More recently, protection of the species and reintroduction programs have seen beaver numbers bounce back. Today there are around 30,000 in Germany, with strongholds in east Germany, as well as parts of Bavaria, on the Upper Rhine and the southwest of North-Rhine Westphalia.

After a long absence, the hefty rodents - with their unmistakable flat tails and blunt snouts . became, if not a common sight, at least something you might be lucky enough to glimpse on a German riverbank.

Still, beavers are shy, and anyone looking for signs of their presence along the Rhine or Elbe might do better to look out for a beaver's dam, or the stumps of trees felled by gnawing.

A beaver dam in Germany
Beaver dams are hard to missImage: picture-alliance/blickwinkel/D. u. M. Sheldon

Beaver-made flooding

Some riverside residents, however, don't have to go out looking for traces of beaver activity. Just as manmade dams can be disaster for the habitat of other animals, so some Germans have found their own homes flooded by beaver-made reservoirs.

One homeowner who found the foundations of his house in German city of Jülich threatened by rising water levels from a beaver dam told local broadcaster Westdeutscher Rundfunk: "They don’t belong here in the middle of the city. We’re not an open-air zoo."

Nabu says conflict usually occurs when farms or gardens extend right up to the river bank or where the natural floodplain is altered.

"The beavers aren’t aware of property ownership.
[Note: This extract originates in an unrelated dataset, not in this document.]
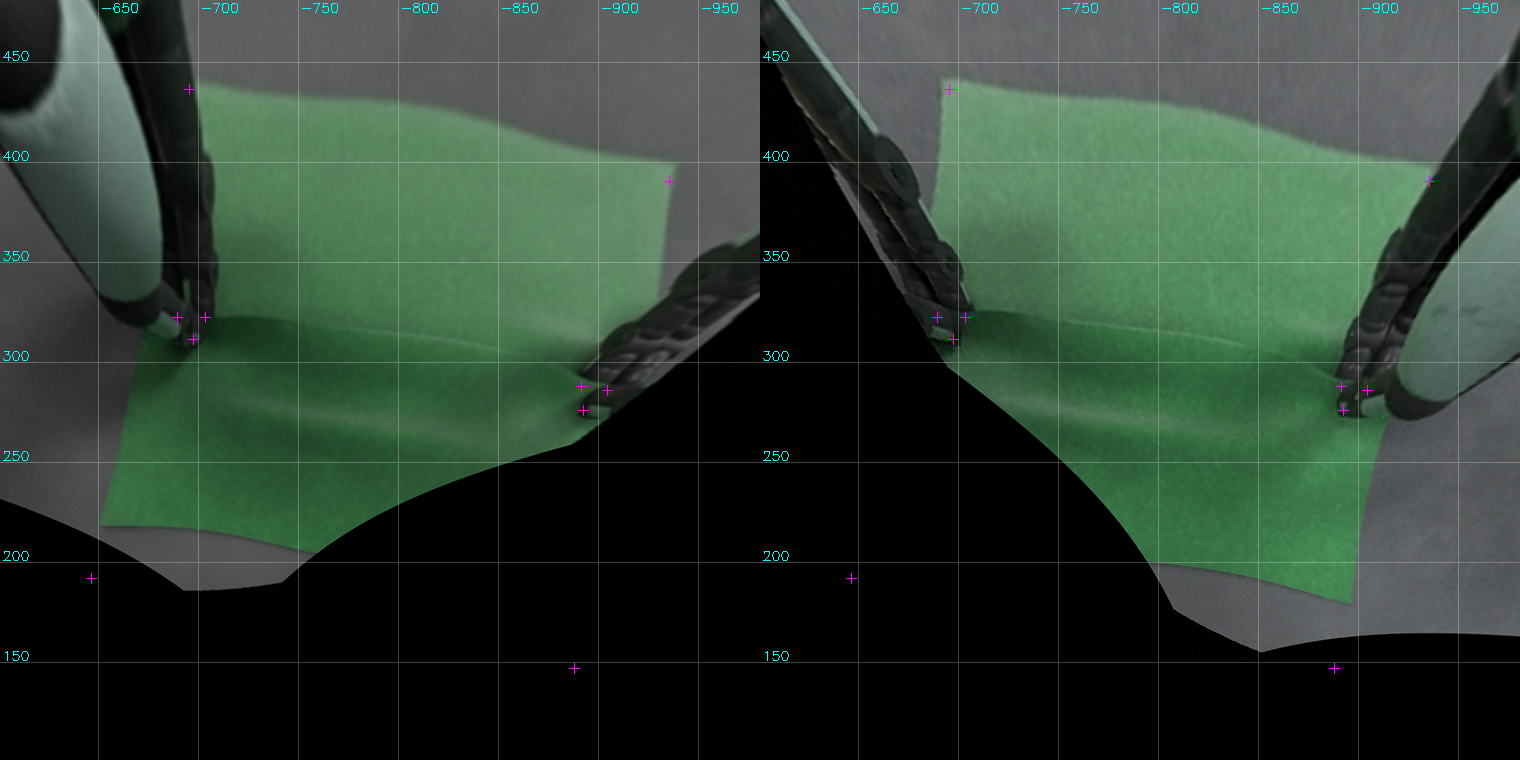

They see the riverbank as a place they can dig their burrow," says Barthel. "They see tasty food in fields or orchards. So it can happen that a tractor breaks a beaver lodge or a beaver fells a favorite apple tree."

She adds that beavers have been accused of burrowing into dams and dikes, disrupting manmade flood defences, but says there are well-practiced defenses against this kind of damage.

"If beavers are pilloried by politicians, it’s primarily to distract from their own failures in flood prevention," says Barthel.

Beaver in zoo in Germany
Beavers are landscape architects - something humans hold against themImage: Imago/Karina Hessland

Warming beaver-human relations

Biologist Jessica Dieckmann told DW that part of her role as newly-appointed commissioner on beavers for the German city of Hamm was to help deal with conflicts arising between homeowners and their beaver neighbors.

She explained that because injuring or killing beavers or damaging their dams and burrows is forbidden in German, “a solution has to be found tactfully.”

"A solution could be that landowners sell a 20-meter-wide (66-foot-wide) riparian strip and make it available for nature protection," says Dieckmann.

Her other tasks as beaver commissioner include finding out whereabouts beavers are in Hamm and how many there are, to know how best to deal with the creatures in the future.

Beavers usually live in burrows in the river bank accessed by an underwater tunnel. The dam ensures the water is deep enough to hide the entrance to their "lodge" beneath the surface.

But while human construction often runs at complete odds with the needs of other living species, beaver dams bring benefits to a whole host of other species.

"They create small ponds, deadwood, marsh areas or open up areas of soil," says Barthel. These provide habitats for dragonflies, amphibians and reptiles, for fish and birds. "Where humans have to spend a lot of money on preserving biodiversity, the beaver helps out for free."

"At the same time, it contributes to the cleanliness of water, re-natures rivers and supports natural flood prevention."